In 2010, we began our research and investigation into the almost regular unusual occurrences that have been reported through the years at the grand, and much loved, Puhinui Homestead; nestled in the beautiful surrounds of the Howick Historical Village.
‘’Puhi’’ are the decorative plumes used on Maori war canoes; ‘’Nui’’ meaning large – Apparently relating to an incident in which a concealed canoe was discovered when someone caught sight of the distinctive plumes on its prow. There are claims the discoverers were soundly defeated in a following skirmish.
Puhinui Homestead was originally built on Thomas Morris McLaughlin’s 1152-hectare farm in Wiri, which he bought in 1845. In 1861, Thomas’ second son William built this fine piece of real estate lovingly named Puhinui, also called the McLaughlin Homestead. The family retained the house and land for many years, but after the industrialisation of that area, in 1980, the house was offered to the Howick Historical Society and moved to the village on February 12, 1982.
The 160-year-old house was cut into five pieces and shifted to the village in 1982. It was carried from its Manukau home on five trailers and, with the help of two large cranes, reassembled.

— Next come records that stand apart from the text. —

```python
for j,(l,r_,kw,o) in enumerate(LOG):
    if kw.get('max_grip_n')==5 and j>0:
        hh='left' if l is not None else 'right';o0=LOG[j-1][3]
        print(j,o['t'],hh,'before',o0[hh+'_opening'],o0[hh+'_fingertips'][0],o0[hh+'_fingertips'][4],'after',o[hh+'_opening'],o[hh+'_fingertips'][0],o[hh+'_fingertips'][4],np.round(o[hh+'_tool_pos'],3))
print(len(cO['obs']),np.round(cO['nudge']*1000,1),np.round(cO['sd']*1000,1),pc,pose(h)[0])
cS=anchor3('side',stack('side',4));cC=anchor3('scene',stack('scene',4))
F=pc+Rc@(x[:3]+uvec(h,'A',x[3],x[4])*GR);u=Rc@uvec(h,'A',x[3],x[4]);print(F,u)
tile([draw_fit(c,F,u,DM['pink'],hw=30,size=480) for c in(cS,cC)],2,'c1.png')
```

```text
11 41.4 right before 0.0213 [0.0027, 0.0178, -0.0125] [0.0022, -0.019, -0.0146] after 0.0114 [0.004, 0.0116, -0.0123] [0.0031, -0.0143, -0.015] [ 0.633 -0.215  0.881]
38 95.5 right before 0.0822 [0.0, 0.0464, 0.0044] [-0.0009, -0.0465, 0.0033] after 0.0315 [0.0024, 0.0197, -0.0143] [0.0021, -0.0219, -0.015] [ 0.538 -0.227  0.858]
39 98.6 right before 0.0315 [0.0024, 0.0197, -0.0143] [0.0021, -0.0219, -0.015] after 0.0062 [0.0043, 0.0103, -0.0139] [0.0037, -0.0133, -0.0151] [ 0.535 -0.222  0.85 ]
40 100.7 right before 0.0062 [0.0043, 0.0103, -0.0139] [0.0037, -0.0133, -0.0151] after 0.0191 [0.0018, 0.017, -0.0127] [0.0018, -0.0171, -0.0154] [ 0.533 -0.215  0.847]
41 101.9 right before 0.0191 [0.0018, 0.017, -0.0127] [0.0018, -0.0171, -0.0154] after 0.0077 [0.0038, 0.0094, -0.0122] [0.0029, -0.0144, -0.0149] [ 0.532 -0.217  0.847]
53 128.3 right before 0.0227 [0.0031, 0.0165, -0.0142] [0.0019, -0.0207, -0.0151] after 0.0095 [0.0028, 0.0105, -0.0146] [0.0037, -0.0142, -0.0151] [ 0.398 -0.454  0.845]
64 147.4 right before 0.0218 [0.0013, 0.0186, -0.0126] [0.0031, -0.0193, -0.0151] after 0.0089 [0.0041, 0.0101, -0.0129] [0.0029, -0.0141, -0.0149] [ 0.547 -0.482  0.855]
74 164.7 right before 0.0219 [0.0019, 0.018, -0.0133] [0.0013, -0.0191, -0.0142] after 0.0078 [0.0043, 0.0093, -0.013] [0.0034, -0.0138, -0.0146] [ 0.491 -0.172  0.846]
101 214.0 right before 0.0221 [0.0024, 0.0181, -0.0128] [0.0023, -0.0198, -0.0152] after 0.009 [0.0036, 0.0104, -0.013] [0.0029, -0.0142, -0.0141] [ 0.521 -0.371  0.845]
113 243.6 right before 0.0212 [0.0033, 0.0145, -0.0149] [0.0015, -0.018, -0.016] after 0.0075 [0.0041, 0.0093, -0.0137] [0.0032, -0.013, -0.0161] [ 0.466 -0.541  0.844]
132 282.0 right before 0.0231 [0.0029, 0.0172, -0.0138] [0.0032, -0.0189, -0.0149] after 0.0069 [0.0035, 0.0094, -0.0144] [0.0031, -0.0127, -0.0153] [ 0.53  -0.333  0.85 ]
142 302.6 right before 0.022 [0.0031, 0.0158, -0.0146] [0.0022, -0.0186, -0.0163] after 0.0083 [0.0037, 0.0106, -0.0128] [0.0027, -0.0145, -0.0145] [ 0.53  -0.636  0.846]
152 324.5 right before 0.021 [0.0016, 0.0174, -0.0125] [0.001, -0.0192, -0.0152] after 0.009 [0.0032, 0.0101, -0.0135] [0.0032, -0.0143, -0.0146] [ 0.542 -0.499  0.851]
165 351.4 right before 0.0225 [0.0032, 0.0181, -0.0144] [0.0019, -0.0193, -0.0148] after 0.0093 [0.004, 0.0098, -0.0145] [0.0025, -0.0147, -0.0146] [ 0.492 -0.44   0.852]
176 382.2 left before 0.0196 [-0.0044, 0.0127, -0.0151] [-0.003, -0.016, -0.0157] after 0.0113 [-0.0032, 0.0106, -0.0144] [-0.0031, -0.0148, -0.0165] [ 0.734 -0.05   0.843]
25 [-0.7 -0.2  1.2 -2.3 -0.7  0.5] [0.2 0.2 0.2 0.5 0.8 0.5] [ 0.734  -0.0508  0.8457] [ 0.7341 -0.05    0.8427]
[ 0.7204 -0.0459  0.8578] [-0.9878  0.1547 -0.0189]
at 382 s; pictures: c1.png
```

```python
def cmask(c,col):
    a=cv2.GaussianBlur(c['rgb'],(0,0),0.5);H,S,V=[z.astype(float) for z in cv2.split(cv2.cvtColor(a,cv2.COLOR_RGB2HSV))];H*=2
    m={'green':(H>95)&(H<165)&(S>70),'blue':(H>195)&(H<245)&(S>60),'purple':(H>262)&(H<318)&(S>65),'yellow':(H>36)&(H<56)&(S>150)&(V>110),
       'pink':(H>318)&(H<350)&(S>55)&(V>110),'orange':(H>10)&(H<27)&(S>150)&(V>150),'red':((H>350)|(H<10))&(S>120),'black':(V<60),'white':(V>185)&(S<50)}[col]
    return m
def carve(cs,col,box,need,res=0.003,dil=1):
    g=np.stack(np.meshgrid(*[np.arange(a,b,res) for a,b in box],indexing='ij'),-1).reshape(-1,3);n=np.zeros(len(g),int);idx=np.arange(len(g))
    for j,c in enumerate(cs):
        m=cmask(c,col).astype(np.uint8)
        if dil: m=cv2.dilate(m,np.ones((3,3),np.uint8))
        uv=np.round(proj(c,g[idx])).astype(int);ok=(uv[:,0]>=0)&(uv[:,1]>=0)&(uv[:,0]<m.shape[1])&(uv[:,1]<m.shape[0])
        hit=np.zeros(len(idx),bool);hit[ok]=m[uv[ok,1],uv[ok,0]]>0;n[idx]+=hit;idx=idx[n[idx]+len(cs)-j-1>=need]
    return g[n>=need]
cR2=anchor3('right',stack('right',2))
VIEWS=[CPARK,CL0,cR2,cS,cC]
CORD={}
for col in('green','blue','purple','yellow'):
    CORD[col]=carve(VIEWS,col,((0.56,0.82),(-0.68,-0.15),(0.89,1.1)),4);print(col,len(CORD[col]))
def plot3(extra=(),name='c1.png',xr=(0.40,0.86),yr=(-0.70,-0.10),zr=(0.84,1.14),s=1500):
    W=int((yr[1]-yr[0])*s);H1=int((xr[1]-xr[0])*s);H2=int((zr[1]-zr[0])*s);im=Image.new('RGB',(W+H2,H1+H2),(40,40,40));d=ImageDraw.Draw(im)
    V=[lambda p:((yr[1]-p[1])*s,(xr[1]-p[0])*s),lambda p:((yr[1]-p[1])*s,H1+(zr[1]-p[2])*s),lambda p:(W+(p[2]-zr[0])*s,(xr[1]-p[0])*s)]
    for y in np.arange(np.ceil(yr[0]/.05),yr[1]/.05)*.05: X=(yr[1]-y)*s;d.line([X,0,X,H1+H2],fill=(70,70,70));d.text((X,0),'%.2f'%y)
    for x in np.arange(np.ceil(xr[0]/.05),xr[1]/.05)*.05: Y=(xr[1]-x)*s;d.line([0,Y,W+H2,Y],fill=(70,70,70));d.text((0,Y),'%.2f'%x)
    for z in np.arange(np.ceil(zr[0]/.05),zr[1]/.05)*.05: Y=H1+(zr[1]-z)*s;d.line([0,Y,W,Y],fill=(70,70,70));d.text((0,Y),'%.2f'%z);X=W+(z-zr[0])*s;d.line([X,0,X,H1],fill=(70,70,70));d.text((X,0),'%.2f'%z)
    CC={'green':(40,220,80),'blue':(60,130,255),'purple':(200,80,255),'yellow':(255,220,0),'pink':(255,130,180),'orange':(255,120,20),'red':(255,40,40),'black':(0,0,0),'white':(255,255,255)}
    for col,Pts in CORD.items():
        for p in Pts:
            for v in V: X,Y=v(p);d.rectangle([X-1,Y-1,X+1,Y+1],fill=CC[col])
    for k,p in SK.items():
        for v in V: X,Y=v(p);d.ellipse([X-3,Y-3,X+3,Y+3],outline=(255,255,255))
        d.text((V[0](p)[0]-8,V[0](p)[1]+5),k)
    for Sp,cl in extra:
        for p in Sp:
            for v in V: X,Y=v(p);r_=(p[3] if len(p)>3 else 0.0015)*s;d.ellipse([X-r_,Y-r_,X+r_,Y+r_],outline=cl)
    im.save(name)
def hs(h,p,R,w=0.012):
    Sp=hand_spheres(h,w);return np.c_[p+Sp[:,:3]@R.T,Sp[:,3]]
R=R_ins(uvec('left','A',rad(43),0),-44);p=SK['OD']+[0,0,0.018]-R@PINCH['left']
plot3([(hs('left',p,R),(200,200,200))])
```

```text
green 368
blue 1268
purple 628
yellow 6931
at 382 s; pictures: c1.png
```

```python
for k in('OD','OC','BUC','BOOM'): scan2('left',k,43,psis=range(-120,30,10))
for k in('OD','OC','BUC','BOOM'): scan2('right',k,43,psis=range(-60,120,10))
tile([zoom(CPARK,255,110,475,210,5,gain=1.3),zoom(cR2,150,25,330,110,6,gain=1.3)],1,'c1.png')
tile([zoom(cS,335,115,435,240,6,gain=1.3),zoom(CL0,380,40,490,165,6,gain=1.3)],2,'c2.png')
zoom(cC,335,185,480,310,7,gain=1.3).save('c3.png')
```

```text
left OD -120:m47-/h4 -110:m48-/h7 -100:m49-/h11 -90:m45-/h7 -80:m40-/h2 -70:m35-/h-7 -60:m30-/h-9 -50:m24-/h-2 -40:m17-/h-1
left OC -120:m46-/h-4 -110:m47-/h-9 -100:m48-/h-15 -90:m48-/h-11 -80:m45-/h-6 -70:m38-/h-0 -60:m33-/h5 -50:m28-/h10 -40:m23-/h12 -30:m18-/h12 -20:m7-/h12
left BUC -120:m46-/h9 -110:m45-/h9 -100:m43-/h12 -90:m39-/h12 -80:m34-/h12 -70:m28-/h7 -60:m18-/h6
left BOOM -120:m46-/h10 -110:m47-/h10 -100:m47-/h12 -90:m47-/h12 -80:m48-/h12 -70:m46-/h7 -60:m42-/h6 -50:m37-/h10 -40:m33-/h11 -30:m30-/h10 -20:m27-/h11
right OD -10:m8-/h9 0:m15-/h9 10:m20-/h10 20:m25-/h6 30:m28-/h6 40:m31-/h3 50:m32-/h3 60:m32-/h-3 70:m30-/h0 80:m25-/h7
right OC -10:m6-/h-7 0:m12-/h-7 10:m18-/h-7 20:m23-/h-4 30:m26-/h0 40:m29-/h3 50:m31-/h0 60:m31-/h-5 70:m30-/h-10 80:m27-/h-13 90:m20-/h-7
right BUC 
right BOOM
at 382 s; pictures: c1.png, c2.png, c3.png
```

Through the years, there have been sightings of a woman, ascending the stairs. Nothing else, just climbing, from the bottom to the top. The same women (well, it’s surmised it’s the same woman) has also been seen in the master bedroom at the top of the stairs. It is thought that the mystery woman could be William McLaughlin’s Daughter, Sarita.
An obituary in the Auckland Star, Volume LXXI, Issue 243, 12 October 1940, Page 12 reads; Many Auckland people, and particularly those connected with the older generations, will regret to learn of the death of Miss Sarita McLaughlin, which occurred at her residence in Remuera last evening. Miss McLaughlin was born on the Puhinui estate in 1870. It was while she was young that her father, the late Mr. William McLaughlin, founded the Pakuranga Hunt Club and was its master for many years. Miss McLaughlin was a fine horsewoman and hunted regularly with the hounds. A large circle of friends will always remember Miss McLaughlin’s many kindnesses. Her generosity was distributed to all classes and without thought for herself. She visited England and the Continent several times and a few years ago spent some months in South America.
Sarita Niccol McLaughlin passed away at seventy years of age.
So far, the team have conducted six investigation visits of the village, as well as two public ”ghost hunt” events, a presentation evening, as well as being regular helpers at their annual Halloween events. You might say we have a loving lifelong connection with the village.
During an investigation of the house, back in 2010, the building was in the process of some renovation and a repaint. Scaffolding surrounding most of the exterior.
Earlier in the day, prior to the team’s arrival, a ghostly encounter was reported by a painter who was working on renovations to one of the buildings on site. The painter reported seeing a woman in colonial attire, walking up the stairs as he was painting a window frame and happened to look in. The homestead was locked up at the time and no one had gone in. Unfortunately, the team were not able to interview this individual directly, so further specifics of the encounter could not be obtained.
As the building was undergoing re-painting of the exteriors, it is believed within the some within the paranormal communities, that construction or renovations can be a trigger which can potentially stir up ghostly activity.
During that investigation, one of the team placed a coin on a sheet of paper in the children’s bedroom and traced a circle around the edge with a pen. Then, any ‘children’ present, were asked to please come forward and move the coin. The coin was then left while the team investigated elsewhere in the house. Upon returning, the coin had indeed moved outside the confines of the tracing.
In addition, one team member reported seeing the movement of one of the curtains in the main parlour of the house. The curtain was large, at least three metres tall and made from a heavy velvet material. While it was a windy day, and the window behind the curtain had been removed for renovation (the gap left covered in tarpaulin), the movement seen appeared to be a deliberate tug, rather than movement caused by the wind.
Multiple incidents of clear, loud sounding Footsteps being heard were reported by the team. Walking ‘’with purpose’’ down the length of the downstairs hallway, as well as upstairs in the various rooms.
A team member was ‘’poked’’ awake during a solo overnight stay.
The most physical occurrence being a flat, heavy torch that was somehow ‘’thrown’’ down a spiralling stairwell in the early hours of a solo overnight vigil. This was captured on film. As was a full 12 minutes of clear audio recording of movement, scraping, clunking, footsteps and furniture shifting. Other interesting audio collected, were various snippets of EVP, (Electronic Voice Phenomena) spoken word phrases, captured on audio recorders during communication attempts.
An intriguing and beautiful old homestead. Is Sarita still residing there?
If you get the time to go visit the wonderful Howick Historical Village, spend a little time in the Homestead.